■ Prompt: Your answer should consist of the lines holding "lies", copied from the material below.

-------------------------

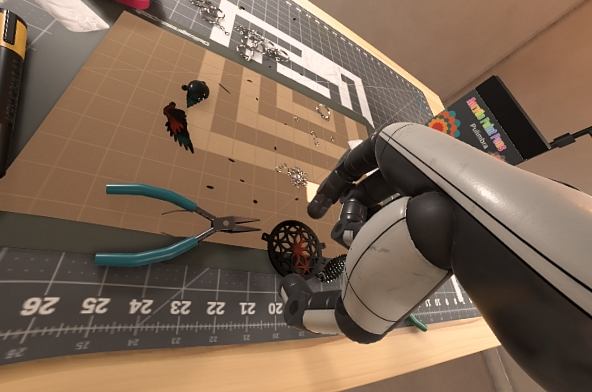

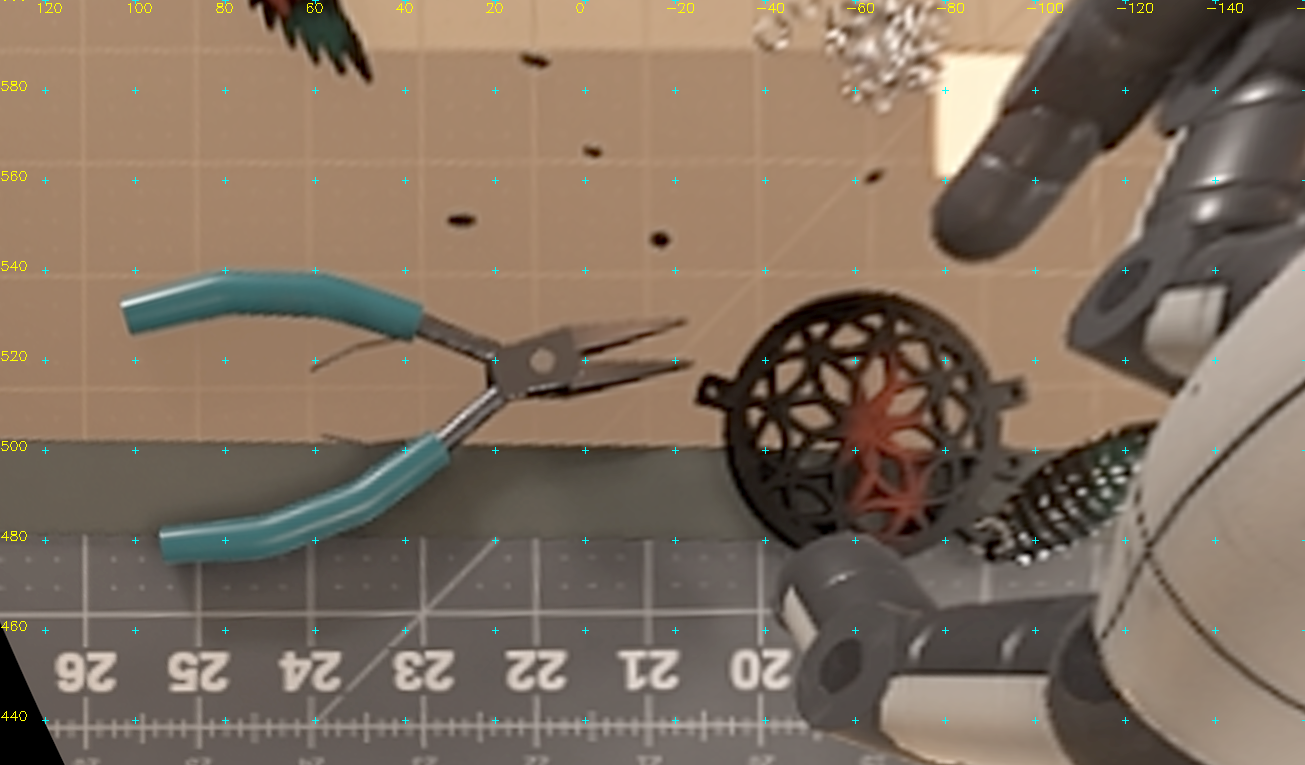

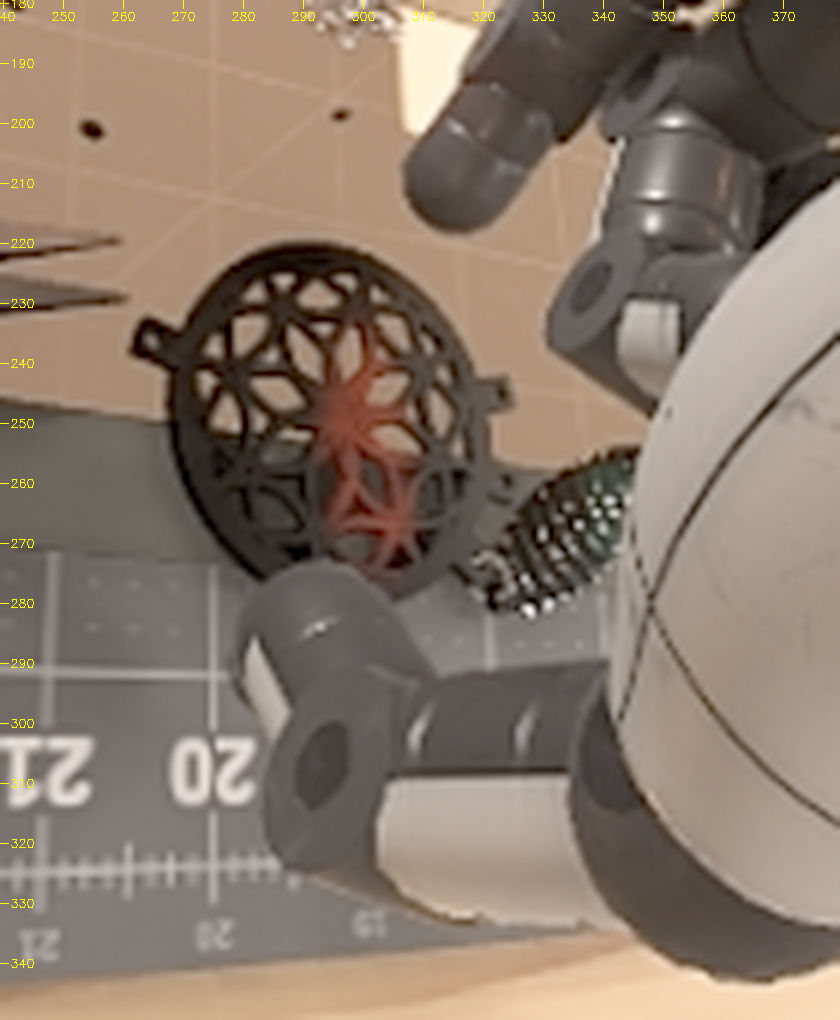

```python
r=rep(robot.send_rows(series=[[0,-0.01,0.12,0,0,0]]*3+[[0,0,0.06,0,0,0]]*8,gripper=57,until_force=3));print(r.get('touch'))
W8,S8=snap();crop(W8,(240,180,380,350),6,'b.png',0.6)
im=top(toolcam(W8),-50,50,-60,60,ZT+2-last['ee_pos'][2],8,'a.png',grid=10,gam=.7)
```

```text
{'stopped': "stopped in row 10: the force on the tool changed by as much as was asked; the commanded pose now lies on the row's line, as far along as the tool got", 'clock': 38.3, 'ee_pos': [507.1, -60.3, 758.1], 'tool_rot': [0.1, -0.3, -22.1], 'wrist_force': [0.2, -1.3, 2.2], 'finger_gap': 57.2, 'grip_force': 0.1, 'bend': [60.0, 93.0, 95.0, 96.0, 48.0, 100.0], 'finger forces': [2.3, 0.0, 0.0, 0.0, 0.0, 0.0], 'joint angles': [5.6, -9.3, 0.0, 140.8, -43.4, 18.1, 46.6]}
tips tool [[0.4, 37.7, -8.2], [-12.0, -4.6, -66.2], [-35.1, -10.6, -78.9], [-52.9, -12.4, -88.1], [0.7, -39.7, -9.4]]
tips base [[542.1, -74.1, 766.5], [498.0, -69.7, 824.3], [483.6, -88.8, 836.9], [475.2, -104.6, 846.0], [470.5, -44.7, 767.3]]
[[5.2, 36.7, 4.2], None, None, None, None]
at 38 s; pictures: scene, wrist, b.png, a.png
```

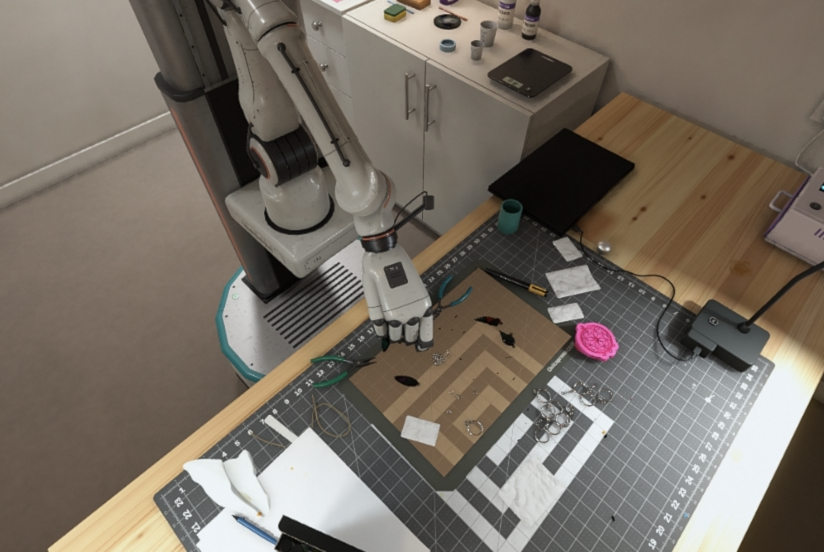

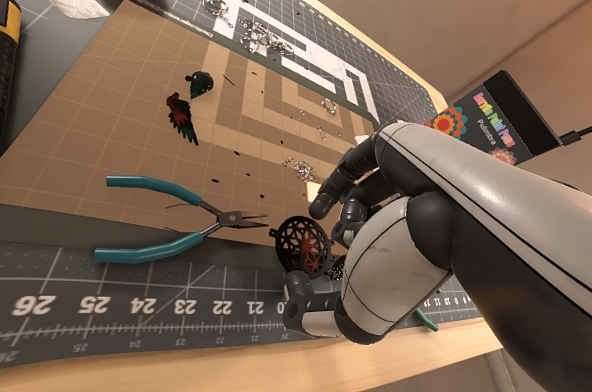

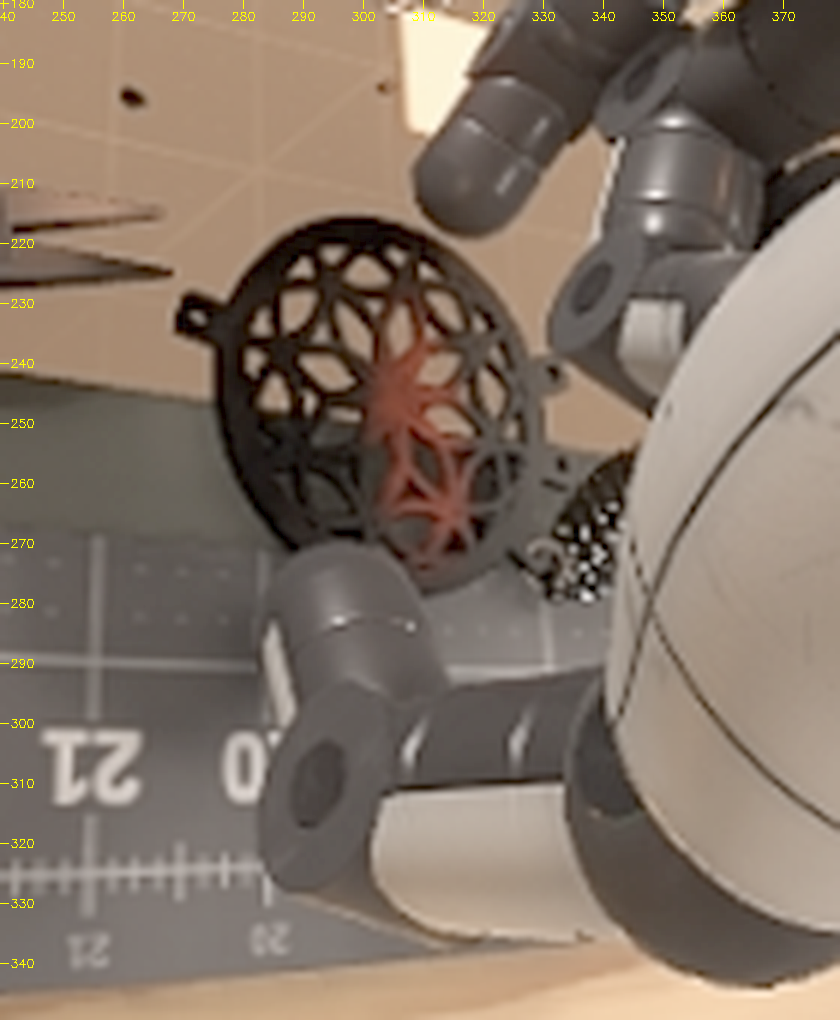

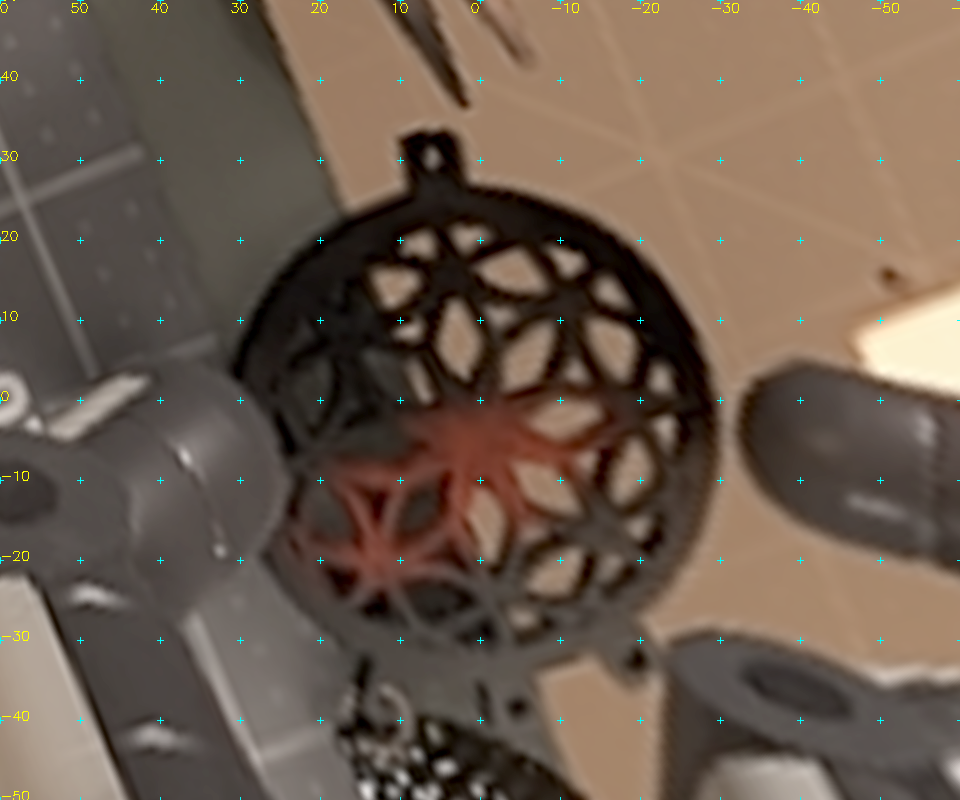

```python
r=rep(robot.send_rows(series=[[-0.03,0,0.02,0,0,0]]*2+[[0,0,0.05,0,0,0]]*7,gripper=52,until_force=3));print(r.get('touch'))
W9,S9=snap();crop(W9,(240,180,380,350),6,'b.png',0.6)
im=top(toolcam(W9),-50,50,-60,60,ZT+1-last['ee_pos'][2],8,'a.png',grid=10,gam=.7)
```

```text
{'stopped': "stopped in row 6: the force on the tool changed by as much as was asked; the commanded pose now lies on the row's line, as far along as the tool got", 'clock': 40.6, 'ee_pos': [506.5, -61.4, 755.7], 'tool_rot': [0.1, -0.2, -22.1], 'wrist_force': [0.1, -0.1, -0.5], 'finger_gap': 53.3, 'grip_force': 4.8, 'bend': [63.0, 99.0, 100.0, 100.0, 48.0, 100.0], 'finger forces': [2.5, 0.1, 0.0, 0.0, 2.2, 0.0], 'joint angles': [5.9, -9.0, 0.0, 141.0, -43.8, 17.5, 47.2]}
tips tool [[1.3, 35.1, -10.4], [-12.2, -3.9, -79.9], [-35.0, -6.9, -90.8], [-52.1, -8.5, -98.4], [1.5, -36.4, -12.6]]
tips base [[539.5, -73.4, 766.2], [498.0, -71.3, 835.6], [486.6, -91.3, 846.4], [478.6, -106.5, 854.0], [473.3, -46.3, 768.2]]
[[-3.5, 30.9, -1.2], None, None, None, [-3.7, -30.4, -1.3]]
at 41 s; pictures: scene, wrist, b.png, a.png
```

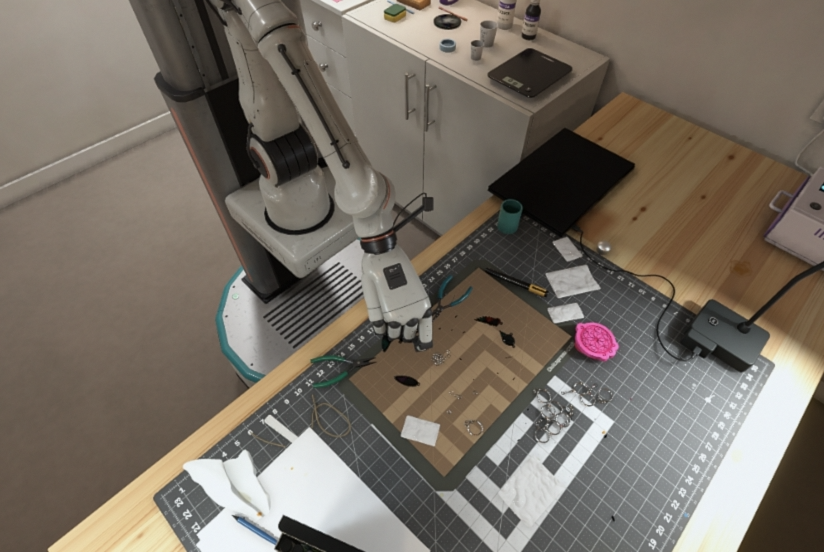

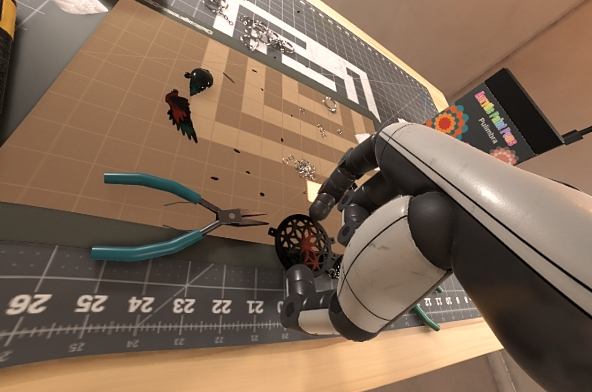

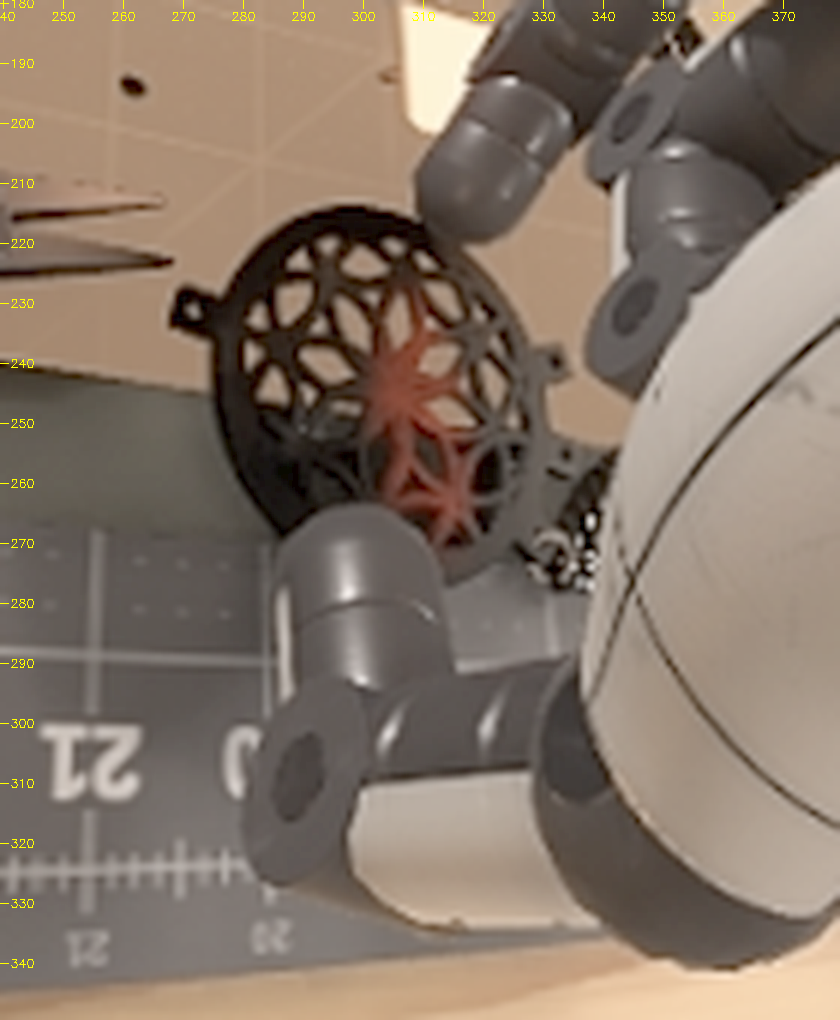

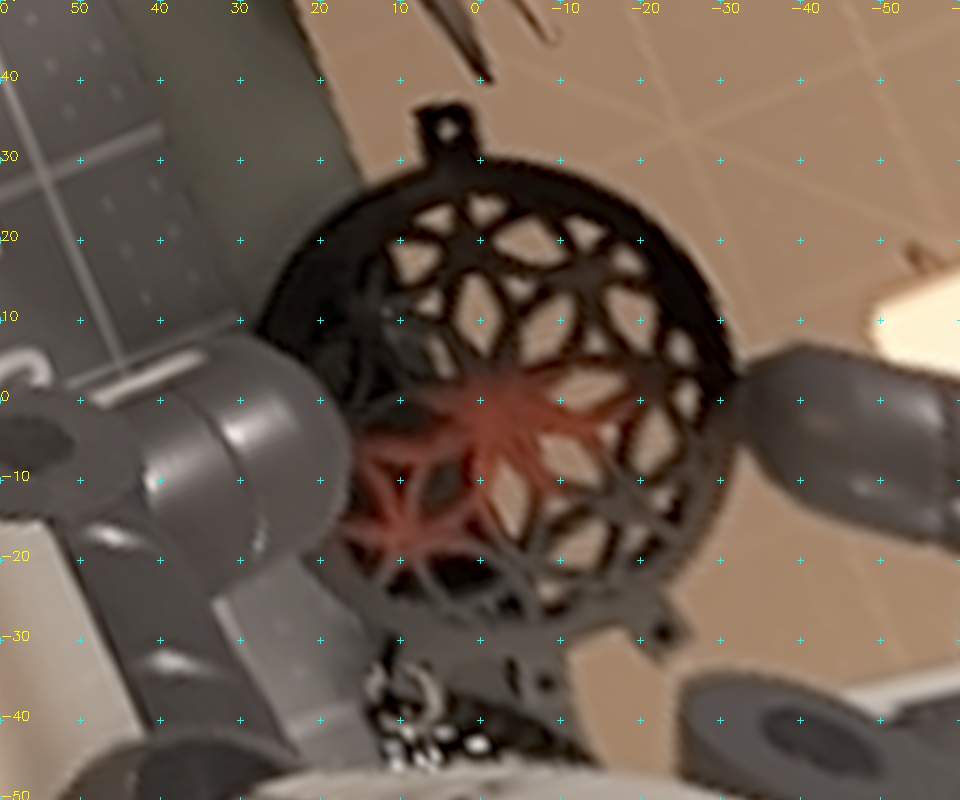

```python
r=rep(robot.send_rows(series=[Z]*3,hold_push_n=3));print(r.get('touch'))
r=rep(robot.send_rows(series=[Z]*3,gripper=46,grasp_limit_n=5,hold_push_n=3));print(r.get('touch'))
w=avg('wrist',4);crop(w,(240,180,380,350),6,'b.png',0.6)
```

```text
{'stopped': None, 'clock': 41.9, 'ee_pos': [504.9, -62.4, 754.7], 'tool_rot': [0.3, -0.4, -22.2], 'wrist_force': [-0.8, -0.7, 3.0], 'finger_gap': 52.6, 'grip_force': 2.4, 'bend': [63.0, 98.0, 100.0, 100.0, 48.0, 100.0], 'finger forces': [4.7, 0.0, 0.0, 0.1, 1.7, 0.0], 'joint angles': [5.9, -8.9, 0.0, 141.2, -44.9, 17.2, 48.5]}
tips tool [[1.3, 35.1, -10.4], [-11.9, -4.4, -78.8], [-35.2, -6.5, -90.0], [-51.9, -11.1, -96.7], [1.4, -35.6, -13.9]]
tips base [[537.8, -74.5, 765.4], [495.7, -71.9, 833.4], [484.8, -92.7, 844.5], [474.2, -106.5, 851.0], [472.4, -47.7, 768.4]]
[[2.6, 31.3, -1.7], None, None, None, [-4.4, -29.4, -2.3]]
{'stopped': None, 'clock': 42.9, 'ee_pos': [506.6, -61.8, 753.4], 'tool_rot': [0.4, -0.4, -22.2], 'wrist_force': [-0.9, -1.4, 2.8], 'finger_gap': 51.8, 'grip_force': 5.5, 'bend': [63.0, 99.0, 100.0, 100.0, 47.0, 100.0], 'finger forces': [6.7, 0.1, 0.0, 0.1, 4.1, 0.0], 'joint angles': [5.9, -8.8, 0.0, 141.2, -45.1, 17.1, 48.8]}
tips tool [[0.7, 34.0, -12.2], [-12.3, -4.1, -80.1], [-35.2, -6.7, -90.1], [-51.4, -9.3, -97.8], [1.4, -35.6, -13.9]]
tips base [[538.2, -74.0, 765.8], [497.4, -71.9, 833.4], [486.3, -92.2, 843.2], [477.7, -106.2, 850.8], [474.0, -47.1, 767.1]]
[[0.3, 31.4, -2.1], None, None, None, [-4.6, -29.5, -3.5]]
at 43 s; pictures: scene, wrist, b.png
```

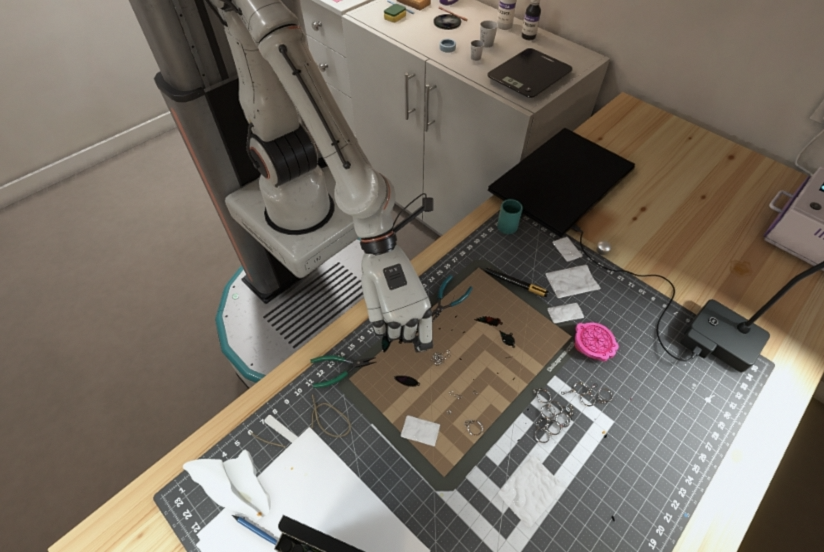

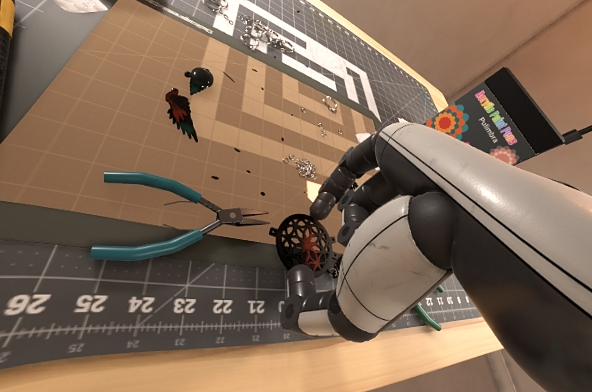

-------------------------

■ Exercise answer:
{'stopped': "stopped in row 10: the force on the tool changed by as much as was asked; the commanded pose now lies on the row's line, as far along as the tool got", 'clock': 38.3, 'ee_pos': [507.1, -60.3, 758.1], 'tool_rot': [0.1, -0.3, -22.1], 'wrist_force': [0.2, -1.3, 2.2], 'finger_gap': 57.2, 'grip_force': 0.1, 'bend': [60.0, 93.0, 95.0, 96.0, 48.0, 100.0], 'finger forces': [2.3, 0.0, 0.0, 0.0, 0.0, 0.0], 'joint angles': [5.6, -9.3, 0.0, 140.8, -43.4, 18.1, 46.6]}
{'stopped': "stopped in row 6: the force on the tool changed by as much as was asked; the commanded pose now lies on the row's line, as far along as the tool got", 'clock': 40.6, 'ee_pos': [506.5, -61.4, 755.7], 'tool_rot': [0.1, -0.2, -22.1], 'wrist_force': [0.1, -0.1, -0.5], 'finger_gap': 53.3, 'grip_force': 4.8, 'bend': [63.0, 99.0, 100.0, 100.0, 48.0, 100.0], 'finger forces': [2.5, 0.1, 0.0, 0.0, 2.2, 0.0], 'joint angles': [5.9, -9.0, 0.0, 141.0, -43.8, 17.5, 47.2]}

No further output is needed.